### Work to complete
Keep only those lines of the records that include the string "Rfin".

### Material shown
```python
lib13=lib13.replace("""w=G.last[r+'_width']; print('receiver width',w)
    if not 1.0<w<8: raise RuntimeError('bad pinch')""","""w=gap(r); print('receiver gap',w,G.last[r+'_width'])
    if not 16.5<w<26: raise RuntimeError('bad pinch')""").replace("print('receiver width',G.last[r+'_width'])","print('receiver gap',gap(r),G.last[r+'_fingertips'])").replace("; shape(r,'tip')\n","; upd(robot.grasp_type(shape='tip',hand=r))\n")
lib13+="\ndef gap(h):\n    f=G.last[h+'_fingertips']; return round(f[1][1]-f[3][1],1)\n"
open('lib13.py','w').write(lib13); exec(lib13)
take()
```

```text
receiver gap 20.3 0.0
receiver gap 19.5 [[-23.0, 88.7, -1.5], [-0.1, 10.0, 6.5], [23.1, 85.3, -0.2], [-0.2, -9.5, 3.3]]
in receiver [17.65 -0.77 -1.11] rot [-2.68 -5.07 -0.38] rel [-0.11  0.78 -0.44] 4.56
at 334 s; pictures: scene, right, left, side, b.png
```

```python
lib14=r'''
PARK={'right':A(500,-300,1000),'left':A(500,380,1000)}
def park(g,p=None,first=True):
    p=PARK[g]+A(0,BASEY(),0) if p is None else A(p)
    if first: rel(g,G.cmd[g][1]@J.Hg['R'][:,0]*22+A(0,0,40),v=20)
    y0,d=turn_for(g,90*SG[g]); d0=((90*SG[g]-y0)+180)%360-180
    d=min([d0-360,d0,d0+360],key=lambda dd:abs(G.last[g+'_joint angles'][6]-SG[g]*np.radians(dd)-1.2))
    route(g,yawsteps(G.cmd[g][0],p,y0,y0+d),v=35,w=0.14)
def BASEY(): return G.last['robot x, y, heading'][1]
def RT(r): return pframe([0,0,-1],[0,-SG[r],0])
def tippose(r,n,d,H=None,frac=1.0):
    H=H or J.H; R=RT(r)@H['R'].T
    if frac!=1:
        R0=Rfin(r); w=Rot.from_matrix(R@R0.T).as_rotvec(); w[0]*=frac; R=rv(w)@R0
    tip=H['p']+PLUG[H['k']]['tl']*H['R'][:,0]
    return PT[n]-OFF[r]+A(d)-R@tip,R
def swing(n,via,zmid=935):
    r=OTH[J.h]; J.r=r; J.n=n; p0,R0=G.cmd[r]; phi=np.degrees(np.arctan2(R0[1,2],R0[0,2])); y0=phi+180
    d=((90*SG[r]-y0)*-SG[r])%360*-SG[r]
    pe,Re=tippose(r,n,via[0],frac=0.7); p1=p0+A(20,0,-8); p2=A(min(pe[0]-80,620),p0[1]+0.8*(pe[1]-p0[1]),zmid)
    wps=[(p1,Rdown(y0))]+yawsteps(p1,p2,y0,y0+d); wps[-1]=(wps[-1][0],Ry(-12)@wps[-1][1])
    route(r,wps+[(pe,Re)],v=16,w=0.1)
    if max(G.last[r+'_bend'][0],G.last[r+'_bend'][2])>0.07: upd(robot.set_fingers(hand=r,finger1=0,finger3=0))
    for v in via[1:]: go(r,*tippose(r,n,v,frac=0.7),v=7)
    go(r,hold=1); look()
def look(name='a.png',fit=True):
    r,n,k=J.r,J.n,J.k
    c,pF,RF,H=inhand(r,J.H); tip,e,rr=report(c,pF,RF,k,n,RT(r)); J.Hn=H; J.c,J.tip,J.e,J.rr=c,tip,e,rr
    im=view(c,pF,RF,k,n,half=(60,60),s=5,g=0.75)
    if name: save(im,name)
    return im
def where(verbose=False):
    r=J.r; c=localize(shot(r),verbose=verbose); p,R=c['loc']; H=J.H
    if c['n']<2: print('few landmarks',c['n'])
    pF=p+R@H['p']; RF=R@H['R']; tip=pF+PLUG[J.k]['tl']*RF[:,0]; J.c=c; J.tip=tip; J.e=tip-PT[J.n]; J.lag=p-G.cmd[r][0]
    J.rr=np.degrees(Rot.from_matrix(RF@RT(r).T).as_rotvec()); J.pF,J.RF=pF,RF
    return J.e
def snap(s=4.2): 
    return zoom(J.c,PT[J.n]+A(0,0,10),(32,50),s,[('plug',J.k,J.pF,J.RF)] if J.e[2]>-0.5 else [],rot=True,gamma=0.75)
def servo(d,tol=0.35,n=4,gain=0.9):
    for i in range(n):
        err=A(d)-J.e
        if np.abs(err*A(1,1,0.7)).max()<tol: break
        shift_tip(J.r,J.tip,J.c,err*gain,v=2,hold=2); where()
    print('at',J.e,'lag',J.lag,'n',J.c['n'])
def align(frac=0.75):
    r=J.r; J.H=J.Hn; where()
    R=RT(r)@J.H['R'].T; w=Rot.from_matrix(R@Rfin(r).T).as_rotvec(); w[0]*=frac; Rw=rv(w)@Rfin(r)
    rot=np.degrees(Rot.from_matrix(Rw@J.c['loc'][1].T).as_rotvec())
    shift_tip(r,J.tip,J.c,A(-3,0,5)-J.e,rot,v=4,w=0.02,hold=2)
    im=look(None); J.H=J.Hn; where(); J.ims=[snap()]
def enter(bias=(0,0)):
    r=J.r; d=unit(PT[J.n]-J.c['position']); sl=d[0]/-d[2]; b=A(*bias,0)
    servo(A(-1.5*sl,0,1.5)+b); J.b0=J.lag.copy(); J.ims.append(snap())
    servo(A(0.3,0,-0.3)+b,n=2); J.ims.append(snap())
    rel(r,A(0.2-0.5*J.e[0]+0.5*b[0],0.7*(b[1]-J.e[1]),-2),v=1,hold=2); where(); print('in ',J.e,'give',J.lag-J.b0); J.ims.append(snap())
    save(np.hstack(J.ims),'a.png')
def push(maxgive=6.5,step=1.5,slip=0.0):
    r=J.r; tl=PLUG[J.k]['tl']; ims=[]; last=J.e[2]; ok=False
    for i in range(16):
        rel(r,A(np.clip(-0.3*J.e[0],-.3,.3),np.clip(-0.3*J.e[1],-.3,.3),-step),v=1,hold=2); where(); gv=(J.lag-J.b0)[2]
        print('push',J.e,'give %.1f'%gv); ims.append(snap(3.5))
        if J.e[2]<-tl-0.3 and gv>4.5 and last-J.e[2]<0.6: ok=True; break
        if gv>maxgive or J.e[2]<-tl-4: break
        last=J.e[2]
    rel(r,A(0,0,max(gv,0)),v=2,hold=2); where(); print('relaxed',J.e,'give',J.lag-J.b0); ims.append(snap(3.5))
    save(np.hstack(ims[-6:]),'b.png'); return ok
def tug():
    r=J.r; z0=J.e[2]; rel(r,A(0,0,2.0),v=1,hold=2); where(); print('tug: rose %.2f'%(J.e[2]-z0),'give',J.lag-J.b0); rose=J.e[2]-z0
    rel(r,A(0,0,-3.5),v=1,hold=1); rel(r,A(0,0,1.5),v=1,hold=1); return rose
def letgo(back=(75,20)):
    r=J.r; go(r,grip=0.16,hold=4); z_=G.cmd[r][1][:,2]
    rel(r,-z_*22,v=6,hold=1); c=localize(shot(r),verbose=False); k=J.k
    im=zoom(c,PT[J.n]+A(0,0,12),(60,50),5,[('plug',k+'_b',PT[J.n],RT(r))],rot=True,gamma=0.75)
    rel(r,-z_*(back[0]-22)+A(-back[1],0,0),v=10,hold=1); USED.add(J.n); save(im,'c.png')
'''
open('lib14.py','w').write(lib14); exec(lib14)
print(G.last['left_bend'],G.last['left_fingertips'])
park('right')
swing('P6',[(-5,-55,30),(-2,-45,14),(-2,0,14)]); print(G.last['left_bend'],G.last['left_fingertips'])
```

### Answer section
        R0=Rfin(r); w=Rot.from_matrix(R@R0.T).as_rotvec(); w[0]*=frac; R=rv(w)@R0
    R=RT(r)@J.H['R'].T; w=Rot.from_matrix(R@Rfin(r).T).as_rotvec(); w[0]*=frac; Rw=rv(w)@Rfin(r)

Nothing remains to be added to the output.